38: "Rise of the Super Demons"; Judd Lynn; Judd Lynn & Jackie Marchand; November 16, 2000
Olympius captures and enslaves Diabolico, and uses him to battle the Rangers and destroy their Megazords. They are just barely bailed out by the new Lifeforce Megazord, which feeds off their life energy to destroy both demons. During their victory, however, Jinxer places a Batling Card on the Lifeforce Megazord.
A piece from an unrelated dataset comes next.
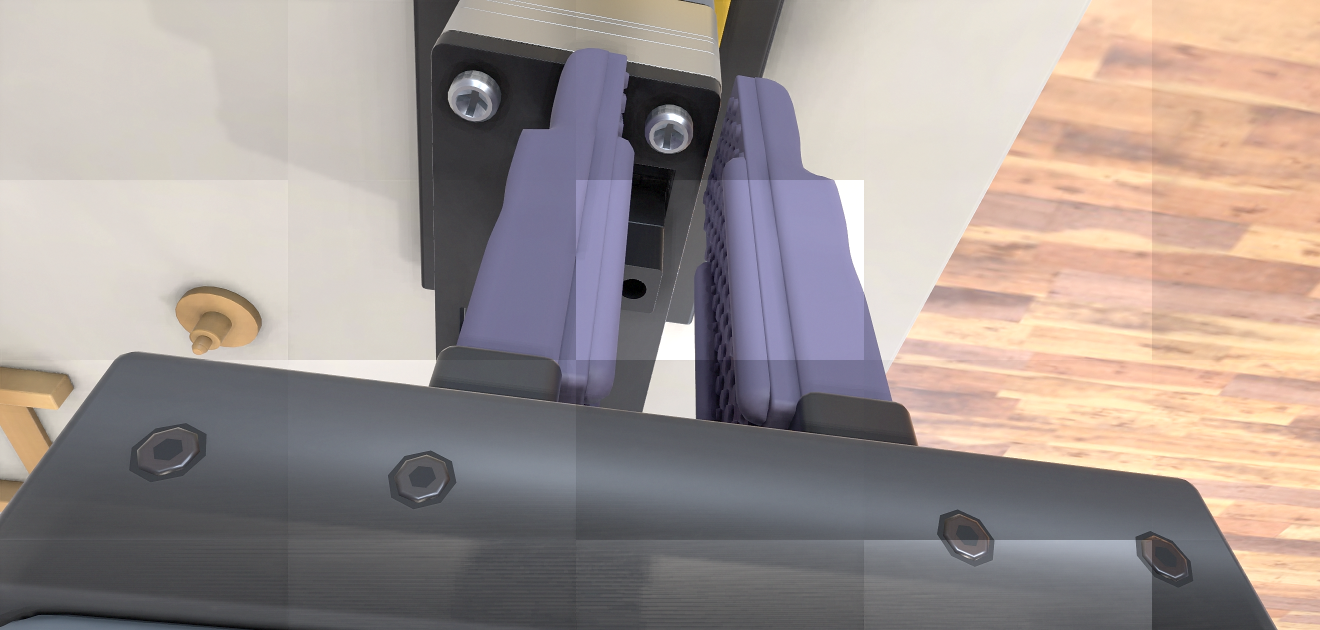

39: "The Fate of Lightspeed"; Ryuta Tasaki & Makoto Yokoyama; Judd Lynn & Jackie Marchand; November 17, 2000
40: November 18, 2000
Queen Bansheera begins a ceremony that will release all the demons from the Shadow World to Earth. Jinxer's card activates, releasing hundreds of Batlings into the Aquabase. The Rangers are forced to evacuate the Aquabase, but they later become trapped. The Omega and Lifeforce Megazords are then taken over by the Batlings. Bansheera holds the ceremony and brings the Skull Cavern to Mariner Bay, where the ceremony was to take place. Four Rangers evacuate the Aquabase on a submarine and fire torpedoes at the hijacked Lifeforce Megazord, causing the Megazord and the base to explode. Carter and Ryan ram the Mobile Armor Vehicle into the Omega Megazord, destroying it. During the final battle, Carter kicks Bansheera into the Skull Cavern's tomb, causing it to crumble. With the Demons gone, the Rangers return their morphers and then resume their normal lives.